Awoke rather dreamy and refreshed – especially after an extra, post-rollover hour of sleep. The new sun and fresh breeze were both blasting in the window – ah, another glorious day, imagine that. Perhaps I am God. How would you know for sure, really?

I indulged in a second shower (hey, there still clean towels, plus hotel soap and shampoo) and then ambled down for breakfast. (*)

So today's logistical conundrum: a piddling 6.5 miles into Treen, the next town along? Or the full, gruelling 17 miles into Penzance? Militating for Penzance: it would buy me an extra day for the Isles of Scilly; I could immediately offload my memory cards onto a CD, a needful process (*). Militating for Treen: everything else. Right, that was settled, then.

We Suck Ass
    The hotel guy at checkout gave me the current forecast: Lovely today; could get ugly tomorrow. I couldn't help but note that this has been the forecast every single day of this entire trip. It's a bit like the plaque above the bar which reads "Free Beer Tomorrow". Always bad weather tomorrow. I took this photo – not because I wanted to remember the inn (though I certainly enjoyed vandalising it in post-production) – but because I liked the Skinners Cornish lager flyer, with trademark Surfing Saint.

Note to Self
"Life is all process, no product." (*)

C'mon Baby, Rescue Me
Starting off, the weather was pleasant – but still kind of rambunctious-seeming. There was a sort of foreboding feeling to things – which was only reinforced when this Coast Guard helicopter went cruising by. Like it was looking for somebody, or getting ready for something. It wasn't the last time I'd see it.

    As both the wind and the surf picked up, I started to get interested – or transfixed is probably a better word – in the way the waves crashed around the bottoms of cliffs, and the outcroppings of jagged rock. In a word, violently. Cornwall's mood seemed to be changing, and not for the better, right before my eyes. It had clearly changed before somebody else's – and too quickly, or too late, to do anything about it. And this was no Victorian-era ship wreck, this was pretty recent, if the steel hull was any basis. Does Cornwall not have some kind of coast equivalent of street sweepers, who come around and clear up the detritus of shipwrecks? Or maybe the Cornwall coast is quite capable of scouring itself clean.

The Irish Lady (from guidebook)
When a vessel from Ireland was wrecked near Sennen Cove, a lady in white, the sole survivor, was seen clinging to a rock; but the storm was so fierce they were unable to go to her rescue. Eventually the poor lady was washed off the rock and presumably drowned, but there have since been many sightings of her in stormy weather – sitting on her rock with a red rose clenched between her teeth.

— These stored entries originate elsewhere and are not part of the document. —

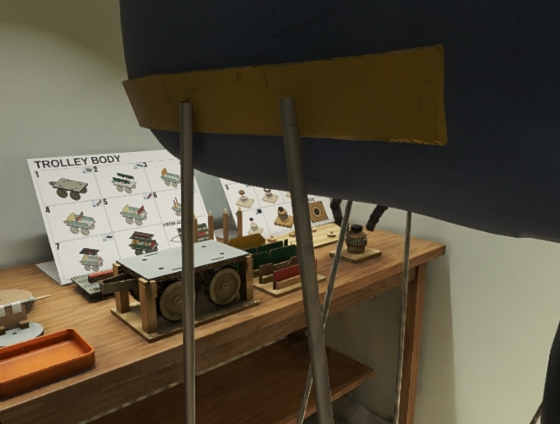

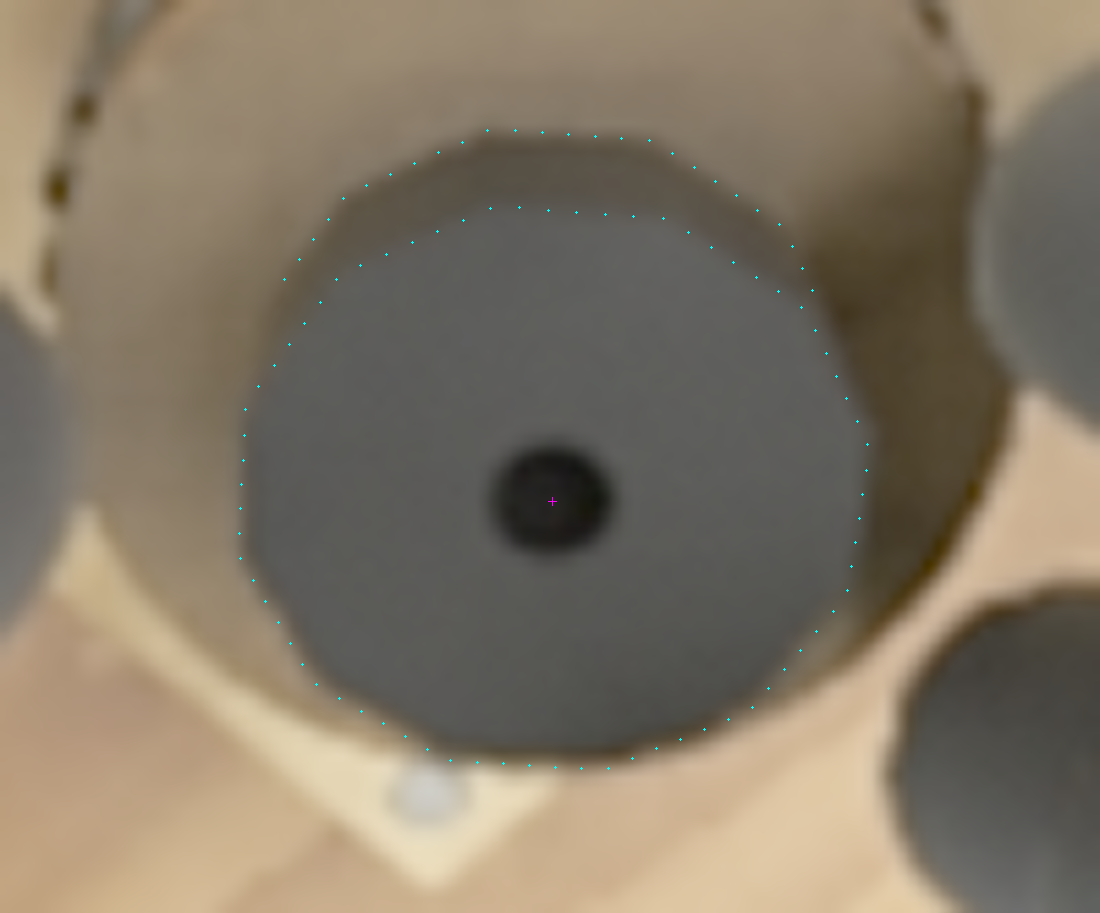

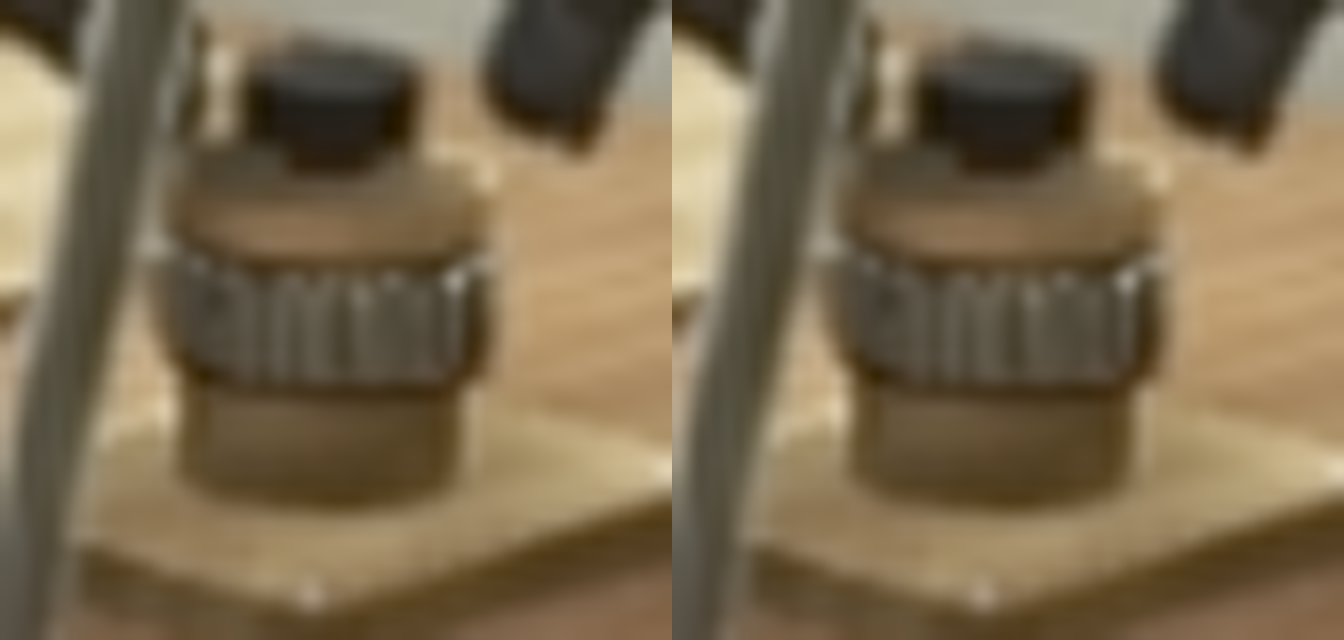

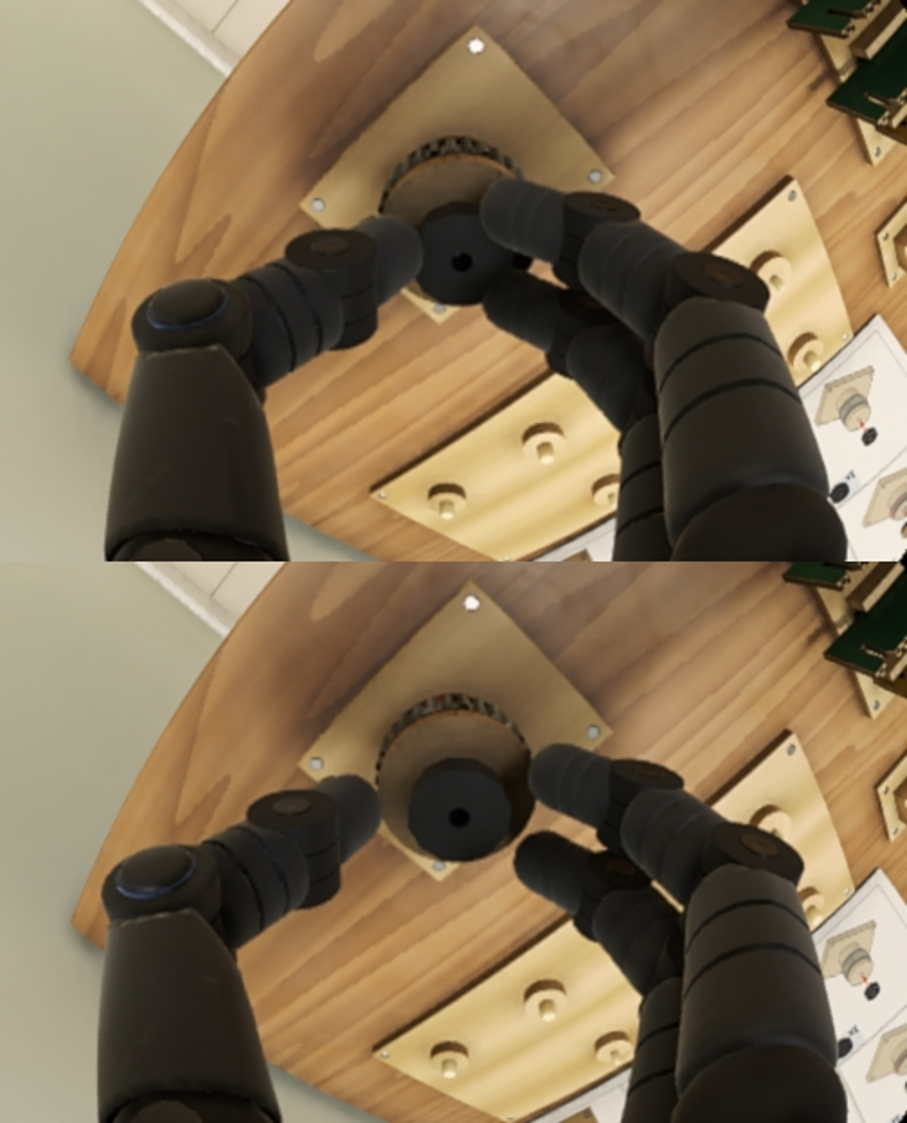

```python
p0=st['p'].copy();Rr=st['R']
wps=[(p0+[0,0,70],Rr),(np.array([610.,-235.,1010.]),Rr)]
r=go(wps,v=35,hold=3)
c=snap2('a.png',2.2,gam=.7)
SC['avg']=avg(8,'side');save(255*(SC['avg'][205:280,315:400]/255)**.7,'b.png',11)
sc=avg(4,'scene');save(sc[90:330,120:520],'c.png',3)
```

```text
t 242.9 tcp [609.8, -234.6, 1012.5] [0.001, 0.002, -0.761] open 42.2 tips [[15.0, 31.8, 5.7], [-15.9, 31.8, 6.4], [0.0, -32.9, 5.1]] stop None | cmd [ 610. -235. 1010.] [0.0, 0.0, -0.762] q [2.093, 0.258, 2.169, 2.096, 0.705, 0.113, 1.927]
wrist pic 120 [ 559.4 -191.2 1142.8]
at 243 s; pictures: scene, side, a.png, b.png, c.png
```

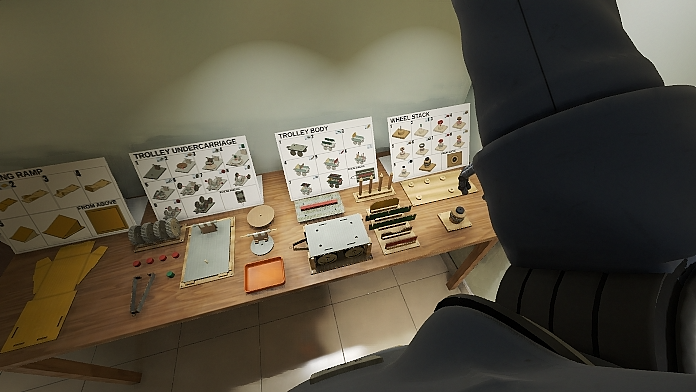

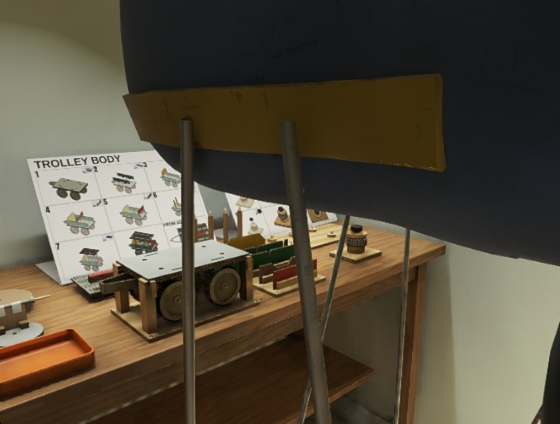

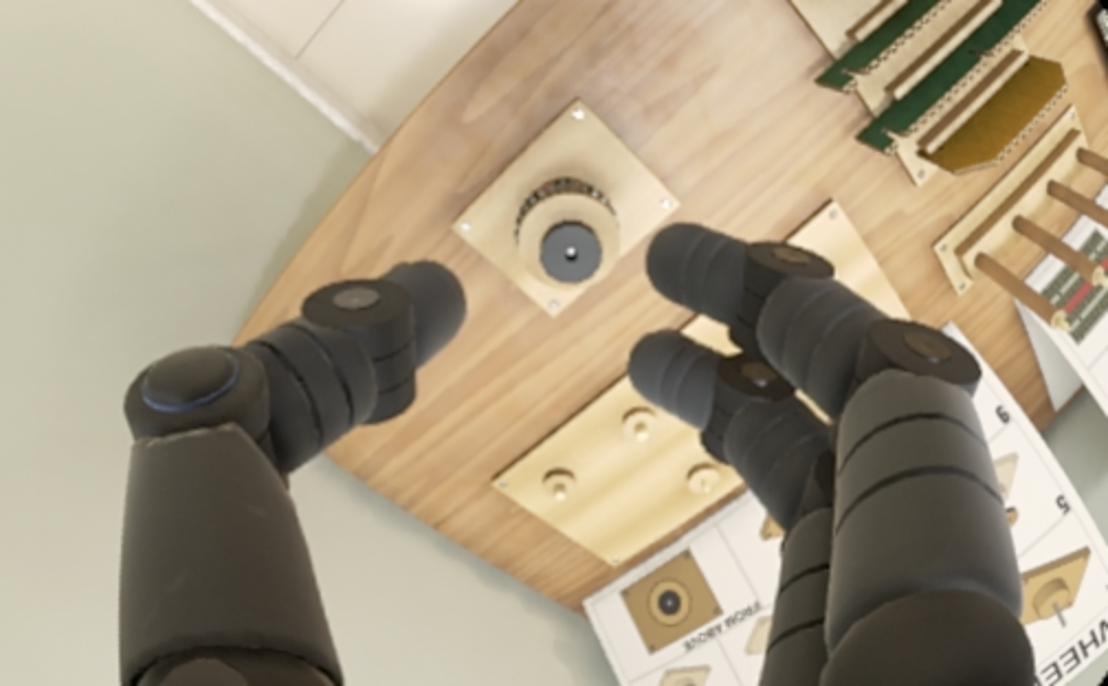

On a lighter note, I'd stopped for a bit of stretch on a handy grassy knoll, when a couple in their 60s ambled by. The woman approached me – approached to the point of being no more than two inches away. She wanted to know if I had a cramp. I tried to tell her that this was merely a recommended preventative measure for men approaching middle age who insist on walking all the way around very large peninsulas; but she was already off to the verbal races, chattering and twittering with abandon: "Oh, you're walking the Cornwall Coast Path, my husband and I are great walkers, we get started and we just can't stop, it's so nice to see a young fellow like you walking the national trails, how far have you come?, and it's such a lovely day for it" and on and on, two inches away, and touching my arm. It was weird and lovely. It was human.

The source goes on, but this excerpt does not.